In response to the scientific and technological progress being made in the Far East, AFOSR established a new operating location in Tokyo, Japan in April 1983. In March of the same year, President Ronald Reagan announced the Strategic Defense Initiative (SDI) program. AFOSR addressed this issue by an expanded research effort in the areas critical to SDI including sensors, lasers, space propulsion, ultra-high speed computing, and advanced space materials. Two years later, the Air Force initiated Project Forecast II (PF II), the latest in the long line of forecasting studies that trace their roots to Dr. von Karman's report (Toward New Horizons) to the Scientific Advisory Group in 1944.

Begun in August 1985, PF II was a six-month study to identify potential 21st century technologies and weapon system concepts. Attention was focused in critical areas and AFOSR played a key role in shaping that focus, especially regarding the emphasis on high-energy density propellants, which paid significant dividends in the next decade.

Due to the defense draw down initiated by the end of the Cold War, AFOSR was confronted, as were all other DoD organizations, with a climate of reduced budgets, management reviews, reorganization initiatives, and assorted recommendations for transformation. As part of an outgrowth of a Defense Management Review (DMR) undertaken in 1989, the Air Force consolidated its 13 labs into four laboratories in December 1990. The leadership of AFOSR was changed from military back to civilian in April 1990. However, the responsibility for planning, implementing, managing and controlling the Air Force Defense Science Program, funded under program elements 61102F and 61103F, remained the primary mission of AFOSR.

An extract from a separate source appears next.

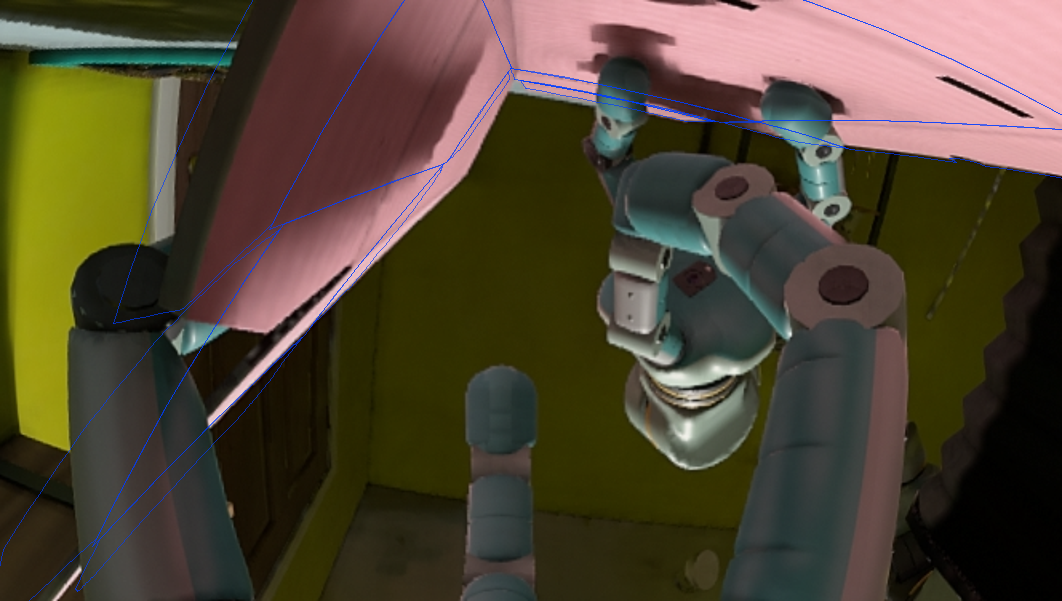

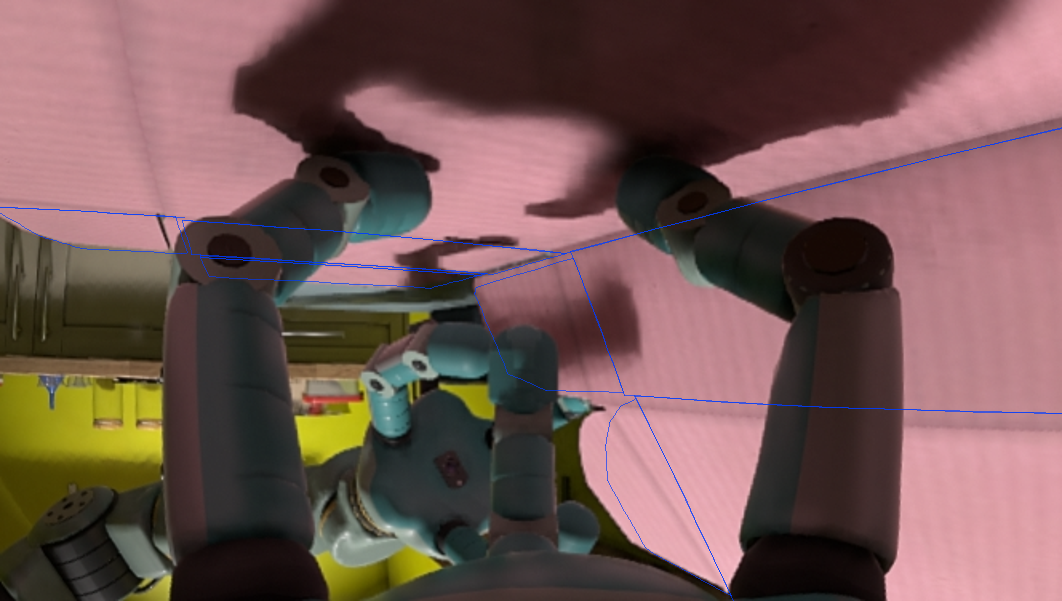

As the centralized management function for Air Force basic research, AFOSR continued work to accomplish the Air Force goals outlined for scientific and engineering research. These basic research goals included: maintain technological superiority in scientific areas coordinated to Air Force requirements; prevent technological surprise; and maintain a strong science and technology infrastructure with all areas complementing the overall national research effort.

In 1992, the rumblings of draw down and reorganization within DoD filtered down to again directly affect how the Air Force would shape its science and technology enterprise. An early and significant portent of impending change was the merging of Air Force Systems Command, of which AFOSR was a part, with the Air Force Logistics Command, to form the Air Force Materiel Command (AFMC) in July 1992. Although the earlier consolidation of the 13 Air Force labs to four "superlabs" (Phillips/Kirtland, Wright/Wright-Patterson, Rome/Griffiss, and Armstrong/Brooks) had satisfied the Air Force's short-term interests, this set in motion the momentum that would ultimately result in a single Air Force laboratory structure. The Air Force Research Laboratory (AFRL) was established in 1997 and AFOSR became one of ten subcomponents within the new AFRL organization (AFOSR and nine Technology Directorates). With the inactivation of the four superlabs in late October 1997, AFOSR became the only AFRL component with a lineal history that predates the creation of its parent organization. In October 1998, AFOSR moved from Bolling AFB to Arlington, Virginia.